How have all the factors above been brought together to estimate a fair value?
  • The assumed bearish price target for EQT is SEK294.75, which represents the lowest price target estimate amongst analysts. This valuation is based on what can be assumed as the expectations of EQT's future earnings growth, profit margins and other risk factors from analysts on the more bearish end of the spectrum.
  • However, there is a degree of disagreement amongst analysts, with the most bullish reporting a price target of SEK411.5, and the most bearish reporting a price target of just SEK294.75.
  • In order for you to agree with the bearish analysts, you'd need to believe that by 2028, revenues will be €3.7 billion, earnings will come to €1.7 billion, and it would be trading on a PE ratio of 21.5x, assuming you use a discount rate of 6.2%.
  • Given the current share price of SEK338.8, the bearish analyst price target of SEK294.75 is 14.9% lower. Despite analysts expecting the underlying buisness to improve, they seem to believe the market's expectations are too high.
  • We always encourage you to reach your own conclusions though. So sense check these analyst numbers against your own assumptions and expectations based on your understanding of the business and what you believe is probable.

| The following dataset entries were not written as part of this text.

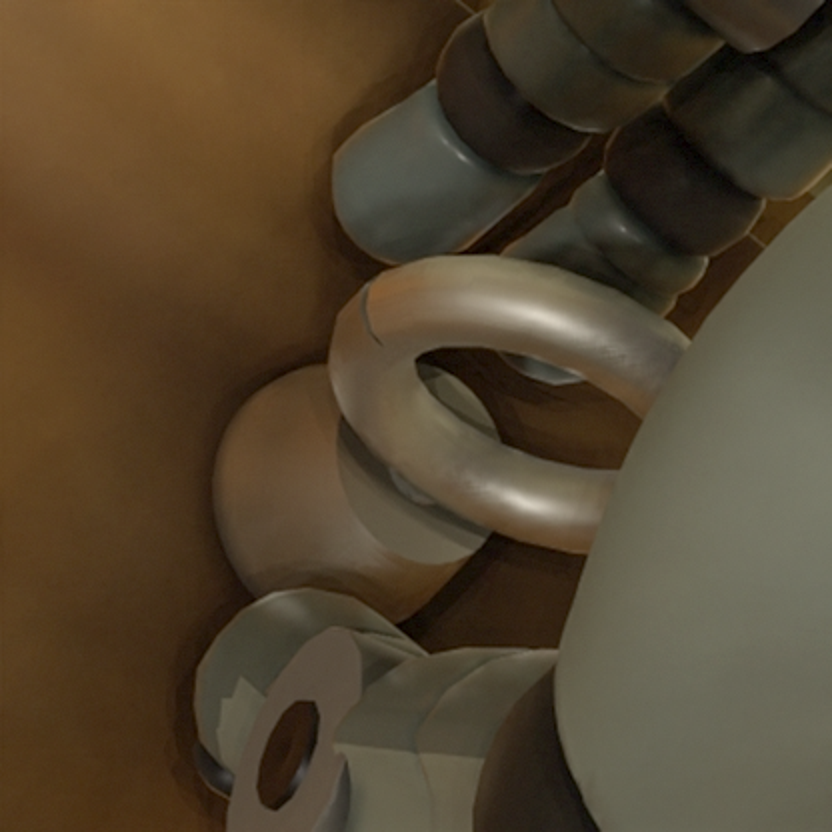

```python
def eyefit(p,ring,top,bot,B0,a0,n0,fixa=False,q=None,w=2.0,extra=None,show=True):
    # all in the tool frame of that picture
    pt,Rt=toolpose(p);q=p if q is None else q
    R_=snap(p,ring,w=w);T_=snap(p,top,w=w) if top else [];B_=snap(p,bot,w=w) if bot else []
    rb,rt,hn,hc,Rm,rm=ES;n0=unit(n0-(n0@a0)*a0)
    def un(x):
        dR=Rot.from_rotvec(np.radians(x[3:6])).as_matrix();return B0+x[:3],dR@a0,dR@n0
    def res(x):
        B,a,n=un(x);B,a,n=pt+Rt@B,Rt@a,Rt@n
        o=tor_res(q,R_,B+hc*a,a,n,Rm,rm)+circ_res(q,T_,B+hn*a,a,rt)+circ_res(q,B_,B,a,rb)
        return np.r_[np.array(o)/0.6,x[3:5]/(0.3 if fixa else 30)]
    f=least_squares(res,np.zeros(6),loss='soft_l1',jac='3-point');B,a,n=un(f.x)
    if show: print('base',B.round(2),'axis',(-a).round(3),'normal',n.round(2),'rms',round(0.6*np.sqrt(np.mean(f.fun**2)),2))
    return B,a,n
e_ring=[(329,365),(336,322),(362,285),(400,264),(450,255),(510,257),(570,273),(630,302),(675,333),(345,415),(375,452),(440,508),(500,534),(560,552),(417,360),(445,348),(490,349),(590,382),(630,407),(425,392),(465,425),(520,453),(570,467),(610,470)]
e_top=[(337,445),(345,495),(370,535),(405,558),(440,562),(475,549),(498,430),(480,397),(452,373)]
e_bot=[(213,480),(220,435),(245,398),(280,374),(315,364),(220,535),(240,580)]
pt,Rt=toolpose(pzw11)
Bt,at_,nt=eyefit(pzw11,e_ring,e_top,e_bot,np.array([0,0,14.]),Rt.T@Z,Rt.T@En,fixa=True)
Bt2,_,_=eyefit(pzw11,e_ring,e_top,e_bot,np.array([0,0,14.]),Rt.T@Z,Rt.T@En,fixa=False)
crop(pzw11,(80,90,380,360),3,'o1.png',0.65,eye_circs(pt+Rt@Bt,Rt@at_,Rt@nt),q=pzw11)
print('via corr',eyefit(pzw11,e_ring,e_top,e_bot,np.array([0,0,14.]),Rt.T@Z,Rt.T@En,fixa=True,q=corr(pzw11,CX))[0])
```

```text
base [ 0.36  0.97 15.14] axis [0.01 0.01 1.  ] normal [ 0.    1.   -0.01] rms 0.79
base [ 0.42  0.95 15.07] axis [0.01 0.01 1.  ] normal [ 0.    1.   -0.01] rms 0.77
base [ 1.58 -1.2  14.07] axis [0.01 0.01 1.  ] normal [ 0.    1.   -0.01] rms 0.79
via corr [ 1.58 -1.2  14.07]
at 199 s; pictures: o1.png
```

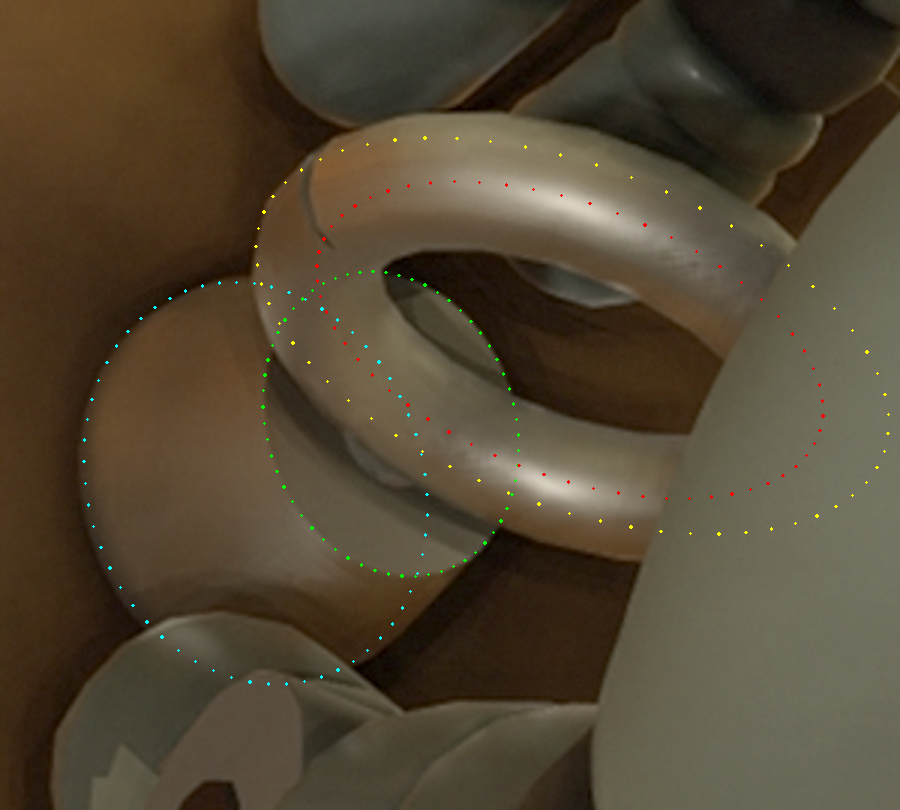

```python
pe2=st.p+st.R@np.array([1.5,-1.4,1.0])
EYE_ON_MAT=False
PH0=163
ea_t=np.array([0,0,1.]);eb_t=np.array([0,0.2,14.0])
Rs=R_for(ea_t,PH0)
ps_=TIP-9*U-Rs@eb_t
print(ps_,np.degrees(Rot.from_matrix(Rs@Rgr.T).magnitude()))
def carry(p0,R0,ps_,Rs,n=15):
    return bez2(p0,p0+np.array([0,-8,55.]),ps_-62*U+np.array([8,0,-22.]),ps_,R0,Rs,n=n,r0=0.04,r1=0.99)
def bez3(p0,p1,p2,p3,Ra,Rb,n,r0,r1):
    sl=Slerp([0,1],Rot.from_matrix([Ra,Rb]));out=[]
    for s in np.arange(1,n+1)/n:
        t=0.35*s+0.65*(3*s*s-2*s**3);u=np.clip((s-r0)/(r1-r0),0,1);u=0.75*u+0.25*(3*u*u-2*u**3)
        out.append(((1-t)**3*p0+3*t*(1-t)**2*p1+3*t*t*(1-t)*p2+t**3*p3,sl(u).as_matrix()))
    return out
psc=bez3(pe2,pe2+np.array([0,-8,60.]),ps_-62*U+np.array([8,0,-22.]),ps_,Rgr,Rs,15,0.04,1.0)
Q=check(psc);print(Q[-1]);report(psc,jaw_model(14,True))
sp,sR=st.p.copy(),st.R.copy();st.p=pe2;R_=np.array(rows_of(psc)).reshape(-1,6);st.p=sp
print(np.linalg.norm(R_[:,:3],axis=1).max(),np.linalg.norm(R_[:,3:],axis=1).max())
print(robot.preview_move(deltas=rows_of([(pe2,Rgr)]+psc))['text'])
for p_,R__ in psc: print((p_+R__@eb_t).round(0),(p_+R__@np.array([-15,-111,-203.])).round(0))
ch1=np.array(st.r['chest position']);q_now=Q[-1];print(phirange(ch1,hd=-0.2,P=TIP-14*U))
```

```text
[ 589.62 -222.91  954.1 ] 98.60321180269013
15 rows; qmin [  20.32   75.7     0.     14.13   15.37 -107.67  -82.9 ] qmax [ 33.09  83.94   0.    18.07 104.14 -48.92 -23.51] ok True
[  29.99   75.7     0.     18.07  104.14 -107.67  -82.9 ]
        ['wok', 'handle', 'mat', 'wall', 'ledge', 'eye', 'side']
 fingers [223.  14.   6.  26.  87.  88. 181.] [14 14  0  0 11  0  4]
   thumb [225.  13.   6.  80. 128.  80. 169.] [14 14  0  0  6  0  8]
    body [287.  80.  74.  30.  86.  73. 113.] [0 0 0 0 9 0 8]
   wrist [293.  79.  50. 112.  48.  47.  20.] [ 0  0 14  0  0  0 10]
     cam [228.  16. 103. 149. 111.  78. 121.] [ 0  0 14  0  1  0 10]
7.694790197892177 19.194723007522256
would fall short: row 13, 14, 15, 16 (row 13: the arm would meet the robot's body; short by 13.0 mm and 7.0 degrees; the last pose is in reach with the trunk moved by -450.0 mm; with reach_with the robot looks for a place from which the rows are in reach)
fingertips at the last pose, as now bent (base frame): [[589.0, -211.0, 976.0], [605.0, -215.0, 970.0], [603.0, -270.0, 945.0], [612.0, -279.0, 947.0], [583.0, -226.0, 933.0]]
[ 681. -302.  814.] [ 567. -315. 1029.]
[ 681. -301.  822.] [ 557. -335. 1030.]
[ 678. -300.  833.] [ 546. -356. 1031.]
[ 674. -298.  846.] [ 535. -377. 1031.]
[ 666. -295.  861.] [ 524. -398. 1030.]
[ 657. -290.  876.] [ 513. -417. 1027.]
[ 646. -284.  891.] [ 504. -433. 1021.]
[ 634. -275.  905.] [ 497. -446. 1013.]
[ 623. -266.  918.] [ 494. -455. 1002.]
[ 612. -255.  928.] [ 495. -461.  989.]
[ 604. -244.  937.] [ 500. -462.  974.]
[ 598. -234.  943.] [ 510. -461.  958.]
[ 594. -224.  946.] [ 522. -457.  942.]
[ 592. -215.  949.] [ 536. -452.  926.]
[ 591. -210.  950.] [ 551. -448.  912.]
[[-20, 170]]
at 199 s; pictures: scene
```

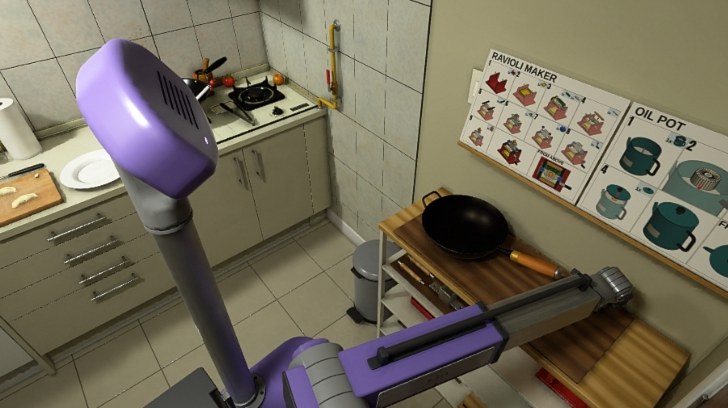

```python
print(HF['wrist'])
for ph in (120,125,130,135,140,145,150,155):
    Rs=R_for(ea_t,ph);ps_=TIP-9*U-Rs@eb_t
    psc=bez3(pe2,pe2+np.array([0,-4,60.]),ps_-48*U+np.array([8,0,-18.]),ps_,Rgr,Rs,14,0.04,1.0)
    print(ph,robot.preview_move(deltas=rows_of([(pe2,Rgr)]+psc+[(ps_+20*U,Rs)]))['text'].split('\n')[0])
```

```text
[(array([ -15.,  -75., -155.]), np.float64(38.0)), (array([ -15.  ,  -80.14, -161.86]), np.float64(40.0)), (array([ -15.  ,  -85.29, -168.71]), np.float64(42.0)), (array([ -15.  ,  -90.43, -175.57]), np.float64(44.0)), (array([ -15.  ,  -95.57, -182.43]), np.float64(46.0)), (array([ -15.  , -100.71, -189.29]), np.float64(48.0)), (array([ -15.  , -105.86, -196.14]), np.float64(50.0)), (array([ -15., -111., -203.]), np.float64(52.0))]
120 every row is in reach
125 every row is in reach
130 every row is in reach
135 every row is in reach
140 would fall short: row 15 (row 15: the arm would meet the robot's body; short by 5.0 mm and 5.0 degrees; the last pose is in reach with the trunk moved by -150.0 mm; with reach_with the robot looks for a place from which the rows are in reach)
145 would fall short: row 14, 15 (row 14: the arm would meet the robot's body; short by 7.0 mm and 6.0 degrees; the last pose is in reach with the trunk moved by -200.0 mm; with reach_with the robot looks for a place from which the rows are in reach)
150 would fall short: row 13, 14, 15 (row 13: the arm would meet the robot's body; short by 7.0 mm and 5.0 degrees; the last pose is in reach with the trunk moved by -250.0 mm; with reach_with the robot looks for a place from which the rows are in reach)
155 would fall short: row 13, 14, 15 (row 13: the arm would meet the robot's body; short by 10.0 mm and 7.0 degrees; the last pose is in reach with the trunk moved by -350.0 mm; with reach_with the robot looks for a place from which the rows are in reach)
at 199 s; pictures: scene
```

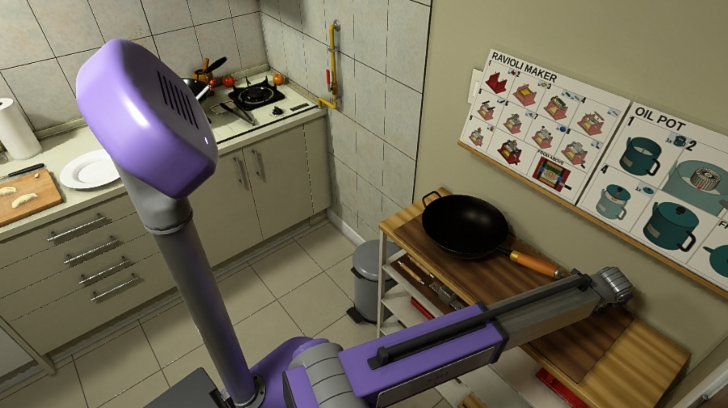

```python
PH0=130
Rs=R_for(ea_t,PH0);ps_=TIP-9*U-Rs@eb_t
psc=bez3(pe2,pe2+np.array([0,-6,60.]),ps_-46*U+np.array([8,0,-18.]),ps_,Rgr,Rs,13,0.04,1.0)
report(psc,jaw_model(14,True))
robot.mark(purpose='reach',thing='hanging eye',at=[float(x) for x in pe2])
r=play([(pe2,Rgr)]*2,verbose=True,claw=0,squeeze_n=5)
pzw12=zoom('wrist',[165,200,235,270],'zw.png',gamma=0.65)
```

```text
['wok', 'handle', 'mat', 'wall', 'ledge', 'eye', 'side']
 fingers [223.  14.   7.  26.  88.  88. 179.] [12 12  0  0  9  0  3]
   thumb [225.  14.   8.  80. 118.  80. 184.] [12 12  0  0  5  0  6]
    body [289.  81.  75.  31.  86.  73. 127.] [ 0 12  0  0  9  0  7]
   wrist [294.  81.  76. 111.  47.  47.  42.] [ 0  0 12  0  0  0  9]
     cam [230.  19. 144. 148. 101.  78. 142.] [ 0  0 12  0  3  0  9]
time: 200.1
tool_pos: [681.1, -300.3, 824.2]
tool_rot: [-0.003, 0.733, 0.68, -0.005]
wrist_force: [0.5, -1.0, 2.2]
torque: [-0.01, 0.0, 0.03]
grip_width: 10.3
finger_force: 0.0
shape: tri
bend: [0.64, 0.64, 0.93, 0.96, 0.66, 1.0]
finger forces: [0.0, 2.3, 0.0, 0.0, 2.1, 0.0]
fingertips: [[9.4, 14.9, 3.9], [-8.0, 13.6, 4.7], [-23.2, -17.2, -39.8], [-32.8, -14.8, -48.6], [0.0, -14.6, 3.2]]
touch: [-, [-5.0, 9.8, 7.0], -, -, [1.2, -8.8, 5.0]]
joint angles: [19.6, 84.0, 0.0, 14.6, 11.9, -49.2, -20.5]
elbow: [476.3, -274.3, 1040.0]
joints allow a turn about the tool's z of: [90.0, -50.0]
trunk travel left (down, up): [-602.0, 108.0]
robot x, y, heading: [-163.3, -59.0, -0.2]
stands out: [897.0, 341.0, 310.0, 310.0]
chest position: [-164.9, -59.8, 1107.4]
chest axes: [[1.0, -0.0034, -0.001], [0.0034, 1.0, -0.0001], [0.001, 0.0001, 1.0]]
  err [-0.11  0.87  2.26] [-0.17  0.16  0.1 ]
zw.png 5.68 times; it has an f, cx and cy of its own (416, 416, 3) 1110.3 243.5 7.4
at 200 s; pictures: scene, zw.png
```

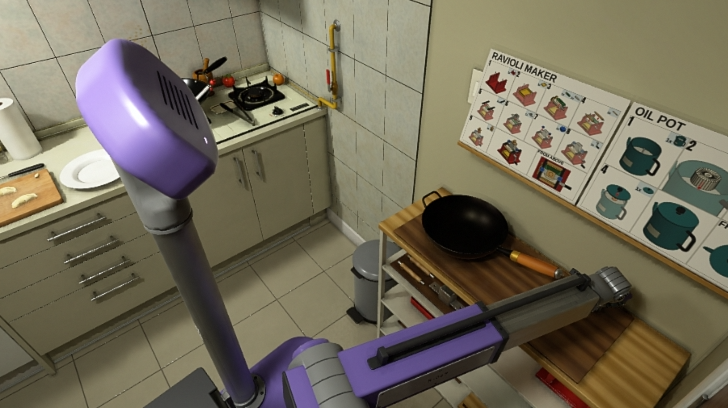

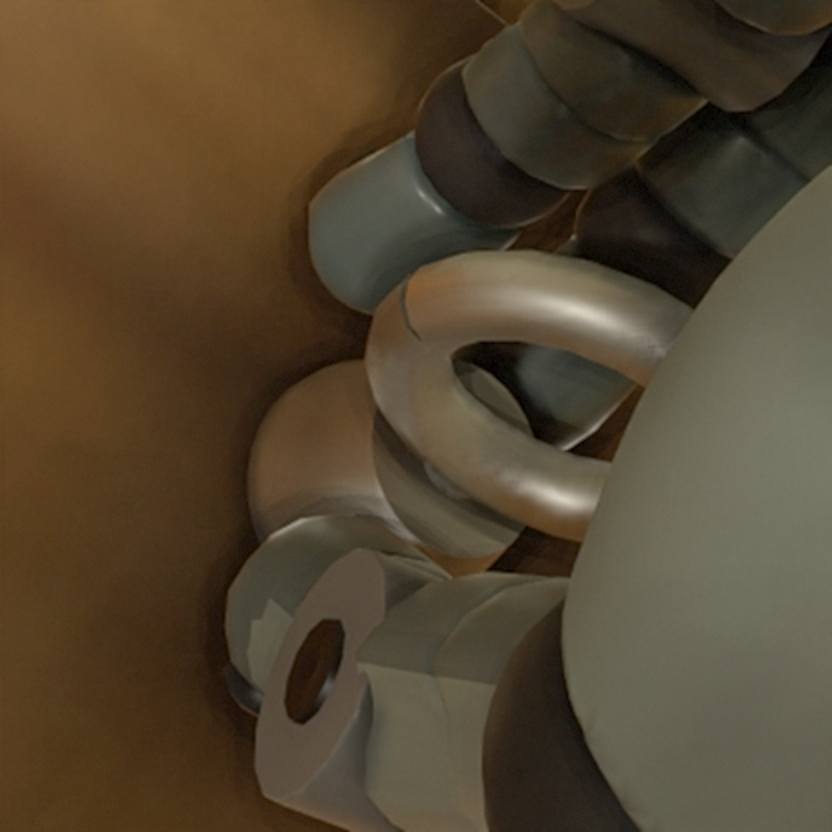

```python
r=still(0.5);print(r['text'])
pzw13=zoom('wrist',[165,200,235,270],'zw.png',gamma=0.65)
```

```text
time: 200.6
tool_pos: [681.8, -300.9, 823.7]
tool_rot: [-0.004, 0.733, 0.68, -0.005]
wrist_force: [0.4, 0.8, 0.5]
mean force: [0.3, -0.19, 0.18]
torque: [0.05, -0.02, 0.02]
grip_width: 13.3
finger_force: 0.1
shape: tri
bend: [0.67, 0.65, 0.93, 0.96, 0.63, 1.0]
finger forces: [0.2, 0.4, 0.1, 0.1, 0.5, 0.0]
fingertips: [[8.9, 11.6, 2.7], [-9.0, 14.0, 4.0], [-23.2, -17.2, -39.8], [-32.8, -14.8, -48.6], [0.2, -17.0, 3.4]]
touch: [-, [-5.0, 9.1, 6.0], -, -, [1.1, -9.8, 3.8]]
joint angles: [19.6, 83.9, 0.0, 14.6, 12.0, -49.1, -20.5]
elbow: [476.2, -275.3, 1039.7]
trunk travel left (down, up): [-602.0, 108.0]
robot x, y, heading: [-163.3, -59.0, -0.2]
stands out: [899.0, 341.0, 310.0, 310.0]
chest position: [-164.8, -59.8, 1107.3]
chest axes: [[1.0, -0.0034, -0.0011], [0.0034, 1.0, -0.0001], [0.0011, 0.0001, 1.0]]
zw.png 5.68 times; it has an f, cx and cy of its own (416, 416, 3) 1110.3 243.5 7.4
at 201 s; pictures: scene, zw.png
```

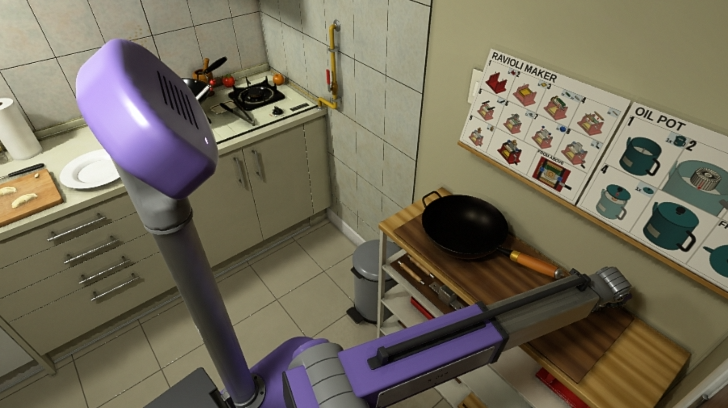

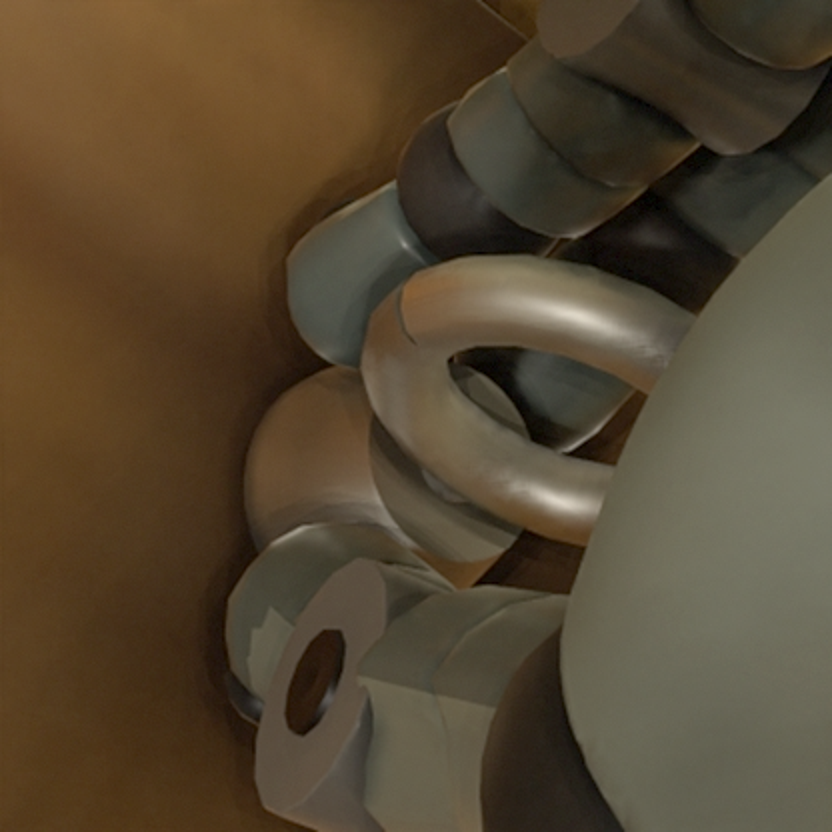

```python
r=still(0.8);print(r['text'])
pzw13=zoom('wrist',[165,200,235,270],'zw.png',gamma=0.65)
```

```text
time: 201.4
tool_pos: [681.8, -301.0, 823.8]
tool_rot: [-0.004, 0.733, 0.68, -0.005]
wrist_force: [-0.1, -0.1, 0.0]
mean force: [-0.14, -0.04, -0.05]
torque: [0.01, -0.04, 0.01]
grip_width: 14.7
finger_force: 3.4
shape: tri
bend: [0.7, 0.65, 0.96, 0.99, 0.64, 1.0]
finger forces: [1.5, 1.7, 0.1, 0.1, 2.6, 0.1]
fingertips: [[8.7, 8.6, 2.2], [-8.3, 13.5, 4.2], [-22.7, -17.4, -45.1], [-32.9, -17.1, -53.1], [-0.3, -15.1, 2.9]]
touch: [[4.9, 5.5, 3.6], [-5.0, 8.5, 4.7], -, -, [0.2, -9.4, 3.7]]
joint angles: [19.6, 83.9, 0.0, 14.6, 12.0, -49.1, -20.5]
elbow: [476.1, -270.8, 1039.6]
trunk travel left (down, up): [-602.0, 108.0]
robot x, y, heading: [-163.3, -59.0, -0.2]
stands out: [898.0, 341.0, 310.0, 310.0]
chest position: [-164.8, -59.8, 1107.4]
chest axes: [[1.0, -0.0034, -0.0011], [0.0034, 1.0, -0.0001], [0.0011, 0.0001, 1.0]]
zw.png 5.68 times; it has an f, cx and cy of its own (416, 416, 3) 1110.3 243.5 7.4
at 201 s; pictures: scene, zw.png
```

How well do narratives help inform your perspective?

Disclaimer

AnalystLowTarget is a tool utilizing a Large Language Model (LLM) that ingests data on consensus price targets, forecasted revenue and earnings figures, as well as the transcripts of earnings calls to produce qualitative analysis. The narratives produced by AnalystLowTarget are general in nature and are based solely on analyst data and publicly-available material published by the respective companies. These scenarios are not indicative of the company's future performance and are exploratory in nature. Simply Wall St has no position in the company(s) mentioned. Simply Wall St may provide the securities issuer or related entities with website advertising services for a fee, on an arm's length basis. These relationships have no impact on the way we conduct our business, the content we host, or how our content is served to users. The price targets and estimates used are consensus data, and do not constitute a recommendation to buy or sell any stock, and they do not take account of your objectives, or your financial situation. Note that AnalystLowTarget's analysis may not factor in the latest price-sensitive company announcements or qualitative material.